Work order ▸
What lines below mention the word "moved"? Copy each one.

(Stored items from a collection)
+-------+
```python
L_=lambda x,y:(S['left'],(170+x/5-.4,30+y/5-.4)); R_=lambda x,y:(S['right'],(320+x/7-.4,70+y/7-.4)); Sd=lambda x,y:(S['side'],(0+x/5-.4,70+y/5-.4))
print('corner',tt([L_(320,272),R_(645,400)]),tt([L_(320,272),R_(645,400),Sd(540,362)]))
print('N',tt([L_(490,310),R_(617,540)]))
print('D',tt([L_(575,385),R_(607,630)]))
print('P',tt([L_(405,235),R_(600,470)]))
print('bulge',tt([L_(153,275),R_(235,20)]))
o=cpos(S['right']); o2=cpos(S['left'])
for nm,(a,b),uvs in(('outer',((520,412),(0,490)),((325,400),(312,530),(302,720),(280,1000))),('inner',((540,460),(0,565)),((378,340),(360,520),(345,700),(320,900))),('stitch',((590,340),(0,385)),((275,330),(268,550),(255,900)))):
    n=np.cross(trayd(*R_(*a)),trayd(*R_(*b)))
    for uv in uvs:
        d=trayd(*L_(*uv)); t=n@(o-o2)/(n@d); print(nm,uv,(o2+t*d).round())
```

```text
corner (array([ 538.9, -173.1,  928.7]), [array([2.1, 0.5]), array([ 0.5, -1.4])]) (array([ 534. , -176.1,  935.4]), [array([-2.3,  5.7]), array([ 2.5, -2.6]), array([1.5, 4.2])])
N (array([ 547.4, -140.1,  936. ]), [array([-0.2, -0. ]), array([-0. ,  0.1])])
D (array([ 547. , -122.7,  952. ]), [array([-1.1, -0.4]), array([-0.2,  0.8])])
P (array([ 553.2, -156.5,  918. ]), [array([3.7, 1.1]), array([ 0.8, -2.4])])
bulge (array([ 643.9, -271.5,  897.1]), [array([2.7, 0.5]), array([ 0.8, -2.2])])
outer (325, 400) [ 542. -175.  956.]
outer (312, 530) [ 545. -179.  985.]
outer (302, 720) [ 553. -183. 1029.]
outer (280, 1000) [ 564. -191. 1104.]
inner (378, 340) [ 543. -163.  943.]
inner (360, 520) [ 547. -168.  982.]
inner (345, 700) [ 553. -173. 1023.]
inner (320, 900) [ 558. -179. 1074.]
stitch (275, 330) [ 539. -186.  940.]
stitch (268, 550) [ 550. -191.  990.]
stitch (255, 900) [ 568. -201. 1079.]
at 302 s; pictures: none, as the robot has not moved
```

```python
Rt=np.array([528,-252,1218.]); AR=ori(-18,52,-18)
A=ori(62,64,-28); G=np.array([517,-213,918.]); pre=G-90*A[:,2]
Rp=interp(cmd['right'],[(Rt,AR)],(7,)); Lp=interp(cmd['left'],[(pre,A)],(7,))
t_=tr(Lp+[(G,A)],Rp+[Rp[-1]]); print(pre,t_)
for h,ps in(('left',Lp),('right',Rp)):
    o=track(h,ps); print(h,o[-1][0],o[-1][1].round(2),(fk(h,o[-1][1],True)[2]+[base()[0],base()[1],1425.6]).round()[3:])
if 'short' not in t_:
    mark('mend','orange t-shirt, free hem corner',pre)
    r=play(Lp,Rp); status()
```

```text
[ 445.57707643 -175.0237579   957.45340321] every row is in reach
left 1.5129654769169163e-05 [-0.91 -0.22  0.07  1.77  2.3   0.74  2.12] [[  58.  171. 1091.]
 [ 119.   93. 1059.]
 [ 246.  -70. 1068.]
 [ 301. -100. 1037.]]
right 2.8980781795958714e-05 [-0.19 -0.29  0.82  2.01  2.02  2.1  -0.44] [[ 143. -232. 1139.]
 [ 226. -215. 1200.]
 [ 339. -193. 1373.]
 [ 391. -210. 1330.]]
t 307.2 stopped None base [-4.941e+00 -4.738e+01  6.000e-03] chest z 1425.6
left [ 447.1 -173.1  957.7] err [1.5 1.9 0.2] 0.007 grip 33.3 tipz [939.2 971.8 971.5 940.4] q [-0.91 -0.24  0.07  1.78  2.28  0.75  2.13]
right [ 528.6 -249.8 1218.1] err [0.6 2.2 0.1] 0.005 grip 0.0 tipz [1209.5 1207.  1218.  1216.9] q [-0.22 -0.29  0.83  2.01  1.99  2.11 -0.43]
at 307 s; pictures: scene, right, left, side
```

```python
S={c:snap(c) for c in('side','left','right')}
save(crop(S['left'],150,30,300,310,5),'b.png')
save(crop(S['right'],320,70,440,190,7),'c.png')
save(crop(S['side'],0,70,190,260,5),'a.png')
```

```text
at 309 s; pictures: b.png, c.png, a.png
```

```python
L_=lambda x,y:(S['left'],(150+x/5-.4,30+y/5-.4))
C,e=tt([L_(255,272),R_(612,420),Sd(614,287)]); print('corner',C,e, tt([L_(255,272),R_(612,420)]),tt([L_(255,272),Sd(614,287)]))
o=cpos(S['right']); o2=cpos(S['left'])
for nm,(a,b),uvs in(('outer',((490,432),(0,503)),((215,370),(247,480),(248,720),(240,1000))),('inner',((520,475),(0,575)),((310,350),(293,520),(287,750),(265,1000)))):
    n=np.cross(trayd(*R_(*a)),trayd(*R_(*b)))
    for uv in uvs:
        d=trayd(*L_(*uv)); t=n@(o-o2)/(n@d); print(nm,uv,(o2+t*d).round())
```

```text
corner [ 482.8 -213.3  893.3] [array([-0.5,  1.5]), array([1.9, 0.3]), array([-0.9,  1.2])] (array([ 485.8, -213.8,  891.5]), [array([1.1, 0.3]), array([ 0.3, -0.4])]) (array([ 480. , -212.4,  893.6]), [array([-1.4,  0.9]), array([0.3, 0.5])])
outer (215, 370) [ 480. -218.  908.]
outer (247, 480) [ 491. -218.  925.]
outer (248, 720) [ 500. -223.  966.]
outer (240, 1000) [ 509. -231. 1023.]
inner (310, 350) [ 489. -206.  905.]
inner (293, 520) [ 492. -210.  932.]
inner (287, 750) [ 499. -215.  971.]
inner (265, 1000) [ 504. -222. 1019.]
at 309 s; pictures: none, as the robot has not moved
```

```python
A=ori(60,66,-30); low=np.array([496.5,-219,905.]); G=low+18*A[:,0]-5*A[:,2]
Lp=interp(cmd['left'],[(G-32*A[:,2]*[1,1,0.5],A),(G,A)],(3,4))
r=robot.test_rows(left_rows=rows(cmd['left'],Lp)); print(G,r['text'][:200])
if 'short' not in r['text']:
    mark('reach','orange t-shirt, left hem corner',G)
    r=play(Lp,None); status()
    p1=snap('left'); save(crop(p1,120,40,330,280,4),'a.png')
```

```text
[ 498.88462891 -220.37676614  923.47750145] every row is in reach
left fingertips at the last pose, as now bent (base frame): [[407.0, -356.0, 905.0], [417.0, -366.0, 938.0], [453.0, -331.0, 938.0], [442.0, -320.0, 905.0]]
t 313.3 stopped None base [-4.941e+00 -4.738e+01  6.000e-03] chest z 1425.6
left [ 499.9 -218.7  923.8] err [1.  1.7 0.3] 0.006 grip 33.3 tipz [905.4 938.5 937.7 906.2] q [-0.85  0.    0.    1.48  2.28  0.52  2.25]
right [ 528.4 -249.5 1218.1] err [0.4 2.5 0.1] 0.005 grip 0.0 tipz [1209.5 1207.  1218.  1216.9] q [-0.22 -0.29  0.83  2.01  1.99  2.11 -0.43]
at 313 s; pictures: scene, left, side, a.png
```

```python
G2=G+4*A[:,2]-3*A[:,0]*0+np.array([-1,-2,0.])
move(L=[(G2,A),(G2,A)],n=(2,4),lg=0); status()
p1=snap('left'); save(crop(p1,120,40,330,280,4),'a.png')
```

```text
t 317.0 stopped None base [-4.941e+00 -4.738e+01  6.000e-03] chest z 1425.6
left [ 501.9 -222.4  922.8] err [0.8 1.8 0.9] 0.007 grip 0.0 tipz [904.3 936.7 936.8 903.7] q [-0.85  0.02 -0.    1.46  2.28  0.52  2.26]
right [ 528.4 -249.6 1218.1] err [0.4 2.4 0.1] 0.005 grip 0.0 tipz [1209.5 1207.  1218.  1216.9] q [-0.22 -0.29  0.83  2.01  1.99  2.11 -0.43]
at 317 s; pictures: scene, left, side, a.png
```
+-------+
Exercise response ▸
at 302 s; pictures: none, as the robot has not moved
at 309 s; pictures: none, as the robot has not moved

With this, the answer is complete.